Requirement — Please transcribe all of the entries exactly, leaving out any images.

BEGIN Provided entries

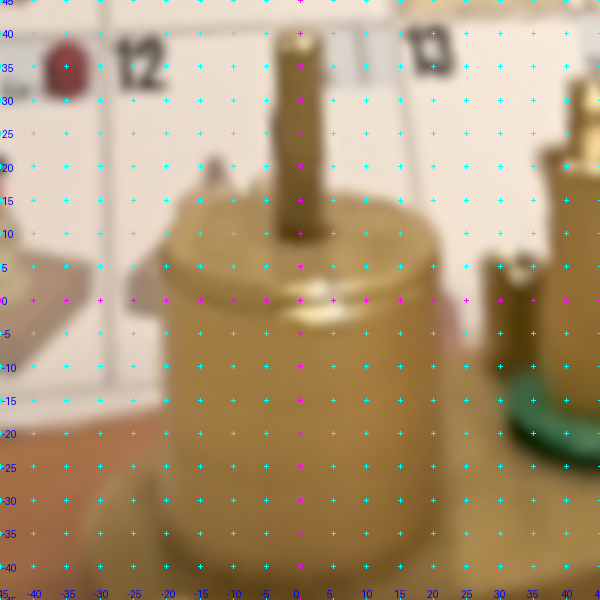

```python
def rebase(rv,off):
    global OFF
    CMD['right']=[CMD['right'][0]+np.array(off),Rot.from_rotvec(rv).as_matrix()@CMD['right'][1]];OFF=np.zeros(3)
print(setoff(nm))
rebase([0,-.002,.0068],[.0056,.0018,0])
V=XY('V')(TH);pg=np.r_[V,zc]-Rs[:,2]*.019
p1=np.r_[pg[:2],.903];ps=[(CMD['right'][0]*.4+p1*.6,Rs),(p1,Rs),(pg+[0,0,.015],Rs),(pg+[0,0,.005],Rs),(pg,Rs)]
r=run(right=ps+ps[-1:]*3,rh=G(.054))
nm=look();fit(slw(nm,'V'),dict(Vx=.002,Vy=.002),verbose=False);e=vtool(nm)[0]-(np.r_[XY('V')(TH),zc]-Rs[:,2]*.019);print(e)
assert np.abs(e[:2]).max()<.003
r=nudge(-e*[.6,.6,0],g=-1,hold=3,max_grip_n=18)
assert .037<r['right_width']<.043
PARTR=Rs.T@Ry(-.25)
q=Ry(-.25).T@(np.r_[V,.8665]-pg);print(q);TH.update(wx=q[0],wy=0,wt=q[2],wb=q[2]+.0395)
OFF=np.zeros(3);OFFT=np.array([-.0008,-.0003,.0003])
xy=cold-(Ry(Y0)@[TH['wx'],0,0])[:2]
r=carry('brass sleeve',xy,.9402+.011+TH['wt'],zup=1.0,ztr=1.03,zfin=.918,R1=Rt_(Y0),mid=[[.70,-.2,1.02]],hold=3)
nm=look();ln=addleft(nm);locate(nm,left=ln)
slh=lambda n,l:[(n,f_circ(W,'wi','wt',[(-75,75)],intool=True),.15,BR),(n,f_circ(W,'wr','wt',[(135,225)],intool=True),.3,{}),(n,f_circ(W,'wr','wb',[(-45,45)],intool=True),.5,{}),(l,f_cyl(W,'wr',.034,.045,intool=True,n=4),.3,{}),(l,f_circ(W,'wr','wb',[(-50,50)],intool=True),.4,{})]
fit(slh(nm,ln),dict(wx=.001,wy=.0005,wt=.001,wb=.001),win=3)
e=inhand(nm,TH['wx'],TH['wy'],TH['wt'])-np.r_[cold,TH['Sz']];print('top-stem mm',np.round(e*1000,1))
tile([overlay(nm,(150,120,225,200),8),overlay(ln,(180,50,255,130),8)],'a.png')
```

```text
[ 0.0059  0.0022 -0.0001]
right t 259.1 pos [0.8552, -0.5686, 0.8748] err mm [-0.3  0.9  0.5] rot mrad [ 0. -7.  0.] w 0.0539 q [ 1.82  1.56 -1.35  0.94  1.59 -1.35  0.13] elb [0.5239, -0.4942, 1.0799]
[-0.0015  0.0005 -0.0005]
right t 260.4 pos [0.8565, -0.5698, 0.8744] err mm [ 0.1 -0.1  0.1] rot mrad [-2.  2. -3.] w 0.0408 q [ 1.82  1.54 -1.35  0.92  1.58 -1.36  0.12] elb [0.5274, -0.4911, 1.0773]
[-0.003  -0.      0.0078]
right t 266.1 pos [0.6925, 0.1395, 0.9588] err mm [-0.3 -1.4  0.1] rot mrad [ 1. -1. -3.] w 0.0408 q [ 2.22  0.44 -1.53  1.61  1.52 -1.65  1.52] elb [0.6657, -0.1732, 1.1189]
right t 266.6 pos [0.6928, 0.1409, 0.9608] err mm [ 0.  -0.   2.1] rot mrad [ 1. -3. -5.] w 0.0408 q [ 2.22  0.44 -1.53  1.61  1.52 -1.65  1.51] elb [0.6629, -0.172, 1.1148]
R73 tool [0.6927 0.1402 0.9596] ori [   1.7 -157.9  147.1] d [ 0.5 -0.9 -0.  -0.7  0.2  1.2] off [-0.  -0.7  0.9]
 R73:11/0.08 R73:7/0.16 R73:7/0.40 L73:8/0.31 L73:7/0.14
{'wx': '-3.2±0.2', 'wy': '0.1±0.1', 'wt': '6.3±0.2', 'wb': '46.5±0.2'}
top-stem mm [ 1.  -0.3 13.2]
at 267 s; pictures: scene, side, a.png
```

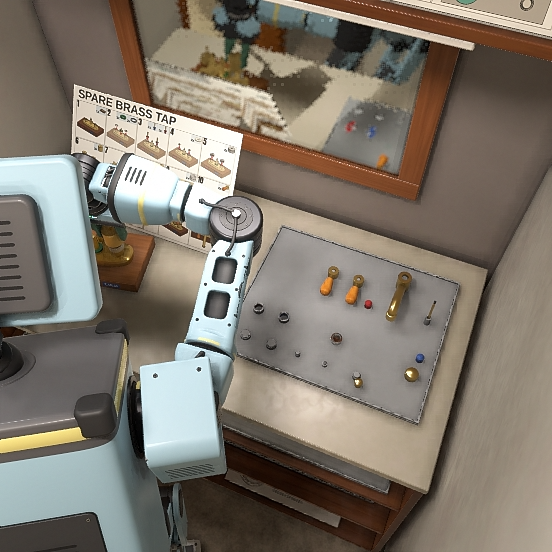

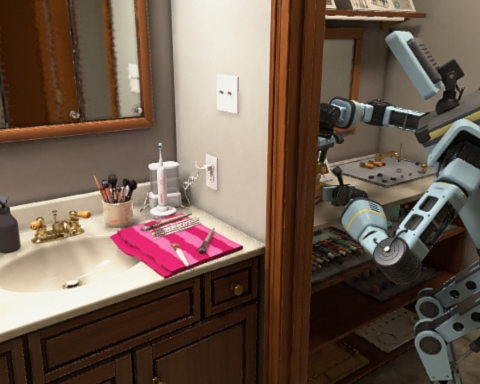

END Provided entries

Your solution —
```python
def rebase(rv,off):
    global OFF
    CMD['right']=[CMD['right'][0]+np.array(off),Rot.from_rotvec(rv).as_matrix()@CMD['right'][1]];OFF=np.zeros(3)
print(setoff(nm))
rebase([0,-.002,.0068],[.0056,.0018,0])
V=XY('V')(TH);pg=np.r_[V,zc]-Rs[:,2]*.019
p1=np.r_[pg[:2],.903];ps=[(CMD['right'][0]*.4+p1*.6,Rs),(p1,Rs),(pg+[0,0,.015],Rs),(pg+[0,0,.005],Rs),(pg,Rs)]
r=run(right=ps+ps[-1:]*3,rh=G(.054))
nm=look();fit(slw(nm,'V'),dict(Vx=.002,Vy=.002),verbose=False);e=vtool(nm)[0]-(np.r_[XY('V')(TH),zc]-Rs[:,2]*.019);print(e)
assert np.abs(e[:2]).max()<.003
r=nudge(-e*[.6,.6,0],g=-1,hold=3,max_grip_n=18)
assert .037<r['right_width']<.043
PARTR=Rs.T@Ry(-.25)
q=Ry(-.25).T@(np.r_[V,.8665]-pg);print(q);TH.update(wx=q[0],wy=0,wt=q[2],wb=q[2]+.0395)
OFF=np.zeros(3);OFFT=np.array([-.0008,-.0003,.0003])
xy=cold-(Ry(Y0)@[TH['wx'],0,0])[:2]
r=carry('brass sleeve',xy,.9402+.011+TH['wt'],zup=1.0,ztr=1.03,zfin=.918,R1=Rt_(Y0),mid=[[.70,-.2,1.02]],hold=3)
nm=look();ln=addleft(nm);locate(nm,left=ln)
slh=lambda n,l:[(n,f_circ(W,'wi','wt',[(-75,75)],intool=True),.15,BR),(n,f_circ(W,'wr','wt',[(135,225)],intool=True),.3,{}),(n,f_circ(W,'wr','wb',[(-45,45)],intool=True),.5,{}),(l,f_cyl(W,'wr',.034,.045,intool=True,n=4),.3,{}),(l,f_circ(W,'wr','wb',[(-50,50)],intool=True),.4,{})]
fit(slh(nm,ln),dict(wx=.001,wy=.0005,wt=.001,wb=.001),win=3)
e=inhand(nm,TH['wx'],TH['wy'],TH['wt'])-np.r_[cold,TH['Sz']];print('top-stem mm',np.round(e*1000,1))
tile([overlay(nm,(150,120,225,200),8),overlay(ln,(180,50,255,130),8)],'a.png')
```

```text
[ 0.0059  0.0022 -0.0001]
right t 259.1 pos [0.8552, -0.5686, 0.8748] err mm [-0.3  0.9  0.5] rot mrad [ 0. -7.  0.] w 0.0539 q [ 1.82  1.56 -1.35  0.94  1.59 -1.35  0.13] elb [0.5239, -0.4942, 1.0799]
[-0.0015  0.0005 -0.0005]
right t 260.4 pos [0.8565, -0.5698, 0.8744] err mm [ 0.1 -0.1  0.1] rot mrad [-2.  2. -3.] w 0.0408 q [ 1.82  1.54 -1.35  0.92  1.58 -1.36  0.12] elb [0.5274, -0.4911, 1.0773]
[-0.003  -0.      0.0078]
right t 266.1 pos [0.6925, 0.1395, 0.9588] err mm [-0.3 -1.4  0.1] rot mrad [ 1. -1. -3.] w 0.0408 q [ 2.22  0.44 -1.53  1.61  1.52 -1.65  1.52] elb [0.6657, -0.1732, 1.1189]
right t 266.6 pos [0.6928, 0.1409, 0.9608] err mm [ 0.  -0.   2.1] rot mrad [ 1. -3. -5.] w 0.0408 q [ 2.22  0.44 -1.53  1.61  1.52 -1.65  1.51] elb [0.6629, -0.172, 1.1148]
R73 tool [0.6927 0.1402 0.9596] ori [   1.7 -157.9  147.1] d [ 0.5 -0.9 -0.  -0.7  0.2  1.2] off [-0.  -0.7  0.9]
 R73:11/0.08 R73:7/0.16 R73:7/0.40 L73:8/0.31 L73:7/0.14
{'wx': '-3.2±0.2', 'wy': '0.1±0.1', 'wt': '6.3±0.2', 'wb': '46.5±0.2'}
top-stem mm [ 1.  -0.3 13.2]
at 267 s; pictures: scene, side, a.png
```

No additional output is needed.